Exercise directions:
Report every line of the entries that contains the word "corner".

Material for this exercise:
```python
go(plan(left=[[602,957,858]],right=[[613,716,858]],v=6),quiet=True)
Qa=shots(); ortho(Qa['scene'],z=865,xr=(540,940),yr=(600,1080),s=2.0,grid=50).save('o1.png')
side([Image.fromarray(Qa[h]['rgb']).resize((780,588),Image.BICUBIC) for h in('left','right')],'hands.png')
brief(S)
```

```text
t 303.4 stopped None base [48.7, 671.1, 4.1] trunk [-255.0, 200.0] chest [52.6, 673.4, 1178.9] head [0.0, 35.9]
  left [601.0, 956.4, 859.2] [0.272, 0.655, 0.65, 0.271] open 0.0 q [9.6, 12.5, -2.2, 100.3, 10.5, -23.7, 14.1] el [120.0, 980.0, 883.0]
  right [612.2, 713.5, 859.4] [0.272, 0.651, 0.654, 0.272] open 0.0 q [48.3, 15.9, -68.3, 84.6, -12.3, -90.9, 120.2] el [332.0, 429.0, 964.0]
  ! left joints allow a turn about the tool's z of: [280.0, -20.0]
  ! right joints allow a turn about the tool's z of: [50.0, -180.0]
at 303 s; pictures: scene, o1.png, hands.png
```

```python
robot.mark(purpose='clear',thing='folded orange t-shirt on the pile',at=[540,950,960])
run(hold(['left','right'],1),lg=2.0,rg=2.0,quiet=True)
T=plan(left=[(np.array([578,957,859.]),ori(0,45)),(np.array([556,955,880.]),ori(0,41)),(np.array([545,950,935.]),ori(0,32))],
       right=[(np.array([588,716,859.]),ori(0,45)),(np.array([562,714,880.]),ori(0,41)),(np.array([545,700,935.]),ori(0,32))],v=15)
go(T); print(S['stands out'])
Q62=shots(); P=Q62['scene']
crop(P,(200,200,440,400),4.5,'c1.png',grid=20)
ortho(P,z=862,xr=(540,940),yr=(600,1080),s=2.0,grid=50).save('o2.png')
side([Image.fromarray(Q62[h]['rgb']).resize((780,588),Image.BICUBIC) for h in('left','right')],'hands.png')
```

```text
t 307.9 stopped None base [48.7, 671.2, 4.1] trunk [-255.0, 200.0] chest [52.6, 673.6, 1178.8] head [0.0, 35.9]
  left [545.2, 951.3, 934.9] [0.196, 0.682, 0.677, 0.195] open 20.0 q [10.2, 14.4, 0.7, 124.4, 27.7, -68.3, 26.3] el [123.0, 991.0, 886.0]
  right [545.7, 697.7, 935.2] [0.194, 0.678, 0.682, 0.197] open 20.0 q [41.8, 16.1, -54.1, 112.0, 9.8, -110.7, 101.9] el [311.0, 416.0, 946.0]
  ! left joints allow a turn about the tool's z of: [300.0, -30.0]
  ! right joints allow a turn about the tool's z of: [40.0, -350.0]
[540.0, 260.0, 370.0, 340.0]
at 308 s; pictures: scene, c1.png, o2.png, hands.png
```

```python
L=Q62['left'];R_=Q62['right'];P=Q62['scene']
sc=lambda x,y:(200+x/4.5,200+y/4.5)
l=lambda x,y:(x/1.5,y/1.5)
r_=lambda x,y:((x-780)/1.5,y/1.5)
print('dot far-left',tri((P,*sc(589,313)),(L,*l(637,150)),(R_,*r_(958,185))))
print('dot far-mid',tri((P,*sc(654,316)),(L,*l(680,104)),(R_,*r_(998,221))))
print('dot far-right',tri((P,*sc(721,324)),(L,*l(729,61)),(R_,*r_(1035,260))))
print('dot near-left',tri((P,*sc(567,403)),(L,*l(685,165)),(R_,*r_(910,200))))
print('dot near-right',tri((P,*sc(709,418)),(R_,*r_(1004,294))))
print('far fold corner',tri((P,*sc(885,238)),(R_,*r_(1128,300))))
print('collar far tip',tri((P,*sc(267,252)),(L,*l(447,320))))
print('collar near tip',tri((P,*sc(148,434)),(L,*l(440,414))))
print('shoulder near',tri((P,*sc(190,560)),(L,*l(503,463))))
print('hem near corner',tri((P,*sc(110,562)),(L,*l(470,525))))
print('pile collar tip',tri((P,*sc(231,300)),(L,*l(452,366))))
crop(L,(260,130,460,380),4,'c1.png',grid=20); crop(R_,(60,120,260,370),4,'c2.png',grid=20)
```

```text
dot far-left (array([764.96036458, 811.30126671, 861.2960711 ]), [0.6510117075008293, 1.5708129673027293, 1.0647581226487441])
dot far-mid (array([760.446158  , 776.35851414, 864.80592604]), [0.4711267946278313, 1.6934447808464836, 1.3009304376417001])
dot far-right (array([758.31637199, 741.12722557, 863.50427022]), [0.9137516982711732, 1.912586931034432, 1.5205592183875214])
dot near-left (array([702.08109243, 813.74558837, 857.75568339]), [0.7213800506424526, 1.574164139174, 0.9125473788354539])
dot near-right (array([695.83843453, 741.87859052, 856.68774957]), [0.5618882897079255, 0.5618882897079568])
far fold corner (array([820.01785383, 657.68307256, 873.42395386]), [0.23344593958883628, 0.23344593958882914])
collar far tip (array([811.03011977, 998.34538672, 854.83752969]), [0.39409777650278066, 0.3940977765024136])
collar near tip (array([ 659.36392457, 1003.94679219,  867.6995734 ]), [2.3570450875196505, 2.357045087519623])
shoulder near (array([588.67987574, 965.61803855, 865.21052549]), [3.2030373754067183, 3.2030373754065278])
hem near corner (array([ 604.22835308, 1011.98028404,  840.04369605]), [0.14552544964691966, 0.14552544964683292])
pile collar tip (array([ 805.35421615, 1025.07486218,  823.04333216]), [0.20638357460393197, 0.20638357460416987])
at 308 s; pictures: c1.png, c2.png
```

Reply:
print('far fold corner',tri((P,*sc(885,238)),(R_,*r_(1128,300))))
print('hem near corner',tri((P,*sc(110,562)),(L,*l(470,525))))
far fold corner (array([820.01785383, 657.68307256, 873.42395386]), [0.23344593958883628, 0.23344593958882914])
hem near corner (array([ 604.22835308, 1011.98028404,  840.04369605]), [0.14552544964691966, 0.14552544964683292])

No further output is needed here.